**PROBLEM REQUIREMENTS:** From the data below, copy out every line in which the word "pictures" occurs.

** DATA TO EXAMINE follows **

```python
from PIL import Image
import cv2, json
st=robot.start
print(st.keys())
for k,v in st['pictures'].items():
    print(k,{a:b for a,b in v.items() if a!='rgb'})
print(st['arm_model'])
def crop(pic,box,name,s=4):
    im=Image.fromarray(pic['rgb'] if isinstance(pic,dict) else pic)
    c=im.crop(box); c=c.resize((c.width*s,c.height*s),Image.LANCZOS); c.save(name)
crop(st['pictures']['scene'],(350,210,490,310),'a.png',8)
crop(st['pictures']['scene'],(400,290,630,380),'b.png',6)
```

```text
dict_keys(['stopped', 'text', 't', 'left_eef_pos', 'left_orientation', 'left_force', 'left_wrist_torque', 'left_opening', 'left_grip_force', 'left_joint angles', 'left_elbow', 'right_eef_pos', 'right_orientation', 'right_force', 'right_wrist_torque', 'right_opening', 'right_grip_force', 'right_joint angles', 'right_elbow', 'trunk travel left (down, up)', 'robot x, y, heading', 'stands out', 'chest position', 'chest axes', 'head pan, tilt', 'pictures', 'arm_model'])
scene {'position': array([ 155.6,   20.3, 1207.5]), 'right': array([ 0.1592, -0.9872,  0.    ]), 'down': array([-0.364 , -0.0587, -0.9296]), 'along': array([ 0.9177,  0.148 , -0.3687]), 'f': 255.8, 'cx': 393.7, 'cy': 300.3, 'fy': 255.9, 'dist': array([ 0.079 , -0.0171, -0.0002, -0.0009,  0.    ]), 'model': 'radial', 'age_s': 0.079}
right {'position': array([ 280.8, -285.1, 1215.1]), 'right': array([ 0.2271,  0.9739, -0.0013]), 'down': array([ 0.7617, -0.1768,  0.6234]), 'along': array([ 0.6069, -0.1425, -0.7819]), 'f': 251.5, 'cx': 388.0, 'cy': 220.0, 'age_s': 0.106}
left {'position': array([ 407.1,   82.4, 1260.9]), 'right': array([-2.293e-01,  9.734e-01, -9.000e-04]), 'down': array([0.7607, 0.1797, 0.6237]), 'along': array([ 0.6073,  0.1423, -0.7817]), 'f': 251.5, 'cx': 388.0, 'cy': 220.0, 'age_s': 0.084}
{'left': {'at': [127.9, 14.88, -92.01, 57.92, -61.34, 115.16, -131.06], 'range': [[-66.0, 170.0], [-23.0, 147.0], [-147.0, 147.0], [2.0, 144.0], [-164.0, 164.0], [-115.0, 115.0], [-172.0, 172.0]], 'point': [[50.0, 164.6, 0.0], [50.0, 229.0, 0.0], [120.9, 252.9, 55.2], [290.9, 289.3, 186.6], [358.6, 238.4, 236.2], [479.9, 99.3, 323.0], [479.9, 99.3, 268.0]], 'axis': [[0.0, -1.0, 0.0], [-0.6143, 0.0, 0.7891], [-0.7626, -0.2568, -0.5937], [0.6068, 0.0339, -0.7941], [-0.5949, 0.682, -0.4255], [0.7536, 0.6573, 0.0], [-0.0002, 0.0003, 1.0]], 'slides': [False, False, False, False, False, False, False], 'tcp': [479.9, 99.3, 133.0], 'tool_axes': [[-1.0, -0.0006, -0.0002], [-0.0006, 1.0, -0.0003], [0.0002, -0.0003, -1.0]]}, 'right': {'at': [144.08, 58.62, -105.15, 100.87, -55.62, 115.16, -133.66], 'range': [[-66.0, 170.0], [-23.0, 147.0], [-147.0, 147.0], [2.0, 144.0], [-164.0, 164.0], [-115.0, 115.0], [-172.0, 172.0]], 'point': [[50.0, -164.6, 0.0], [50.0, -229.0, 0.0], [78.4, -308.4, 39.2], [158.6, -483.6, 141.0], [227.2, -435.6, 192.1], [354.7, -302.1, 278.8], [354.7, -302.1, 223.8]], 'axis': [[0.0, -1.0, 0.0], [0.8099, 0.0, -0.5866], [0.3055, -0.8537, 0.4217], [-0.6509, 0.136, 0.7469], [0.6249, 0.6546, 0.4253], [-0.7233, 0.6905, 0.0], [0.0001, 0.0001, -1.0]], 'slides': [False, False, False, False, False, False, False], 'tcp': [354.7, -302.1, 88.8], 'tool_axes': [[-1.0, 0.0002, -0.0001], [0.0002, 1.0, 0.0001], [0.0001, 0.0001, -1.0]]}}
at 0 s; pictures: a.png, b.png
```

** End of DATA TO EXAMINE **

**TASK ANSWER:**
for k,v in st['pictures'].items():
crop(st['pictures']['scene'],(350,210,490,310),'a.png',8)
crop(st['pictures']['scene'],(400,290,630,380),'b.png',6)
dict_keys(['stopped', 'text', 't', 'left_eef_pos', 'left_orientation', 'left_force', 'left_wrist_torque', 'left_opening', 'left_grip_force', 'left_joint angles', 'left_elbow', 'right_eef_pos', 'right_orientation', 'right_force', 'right_wrist_torque', 'right_opening', 'right_grip_force', 'right_joint angles', 'right_elbow', 'trunk travel left (down, up)', 'robot x, y, heading', 'stands out', 'chest position', 'chest axes', 'head pan, tilt', 'pictures', 'arm_model'])
at 0 s; pictures: a.png, b.png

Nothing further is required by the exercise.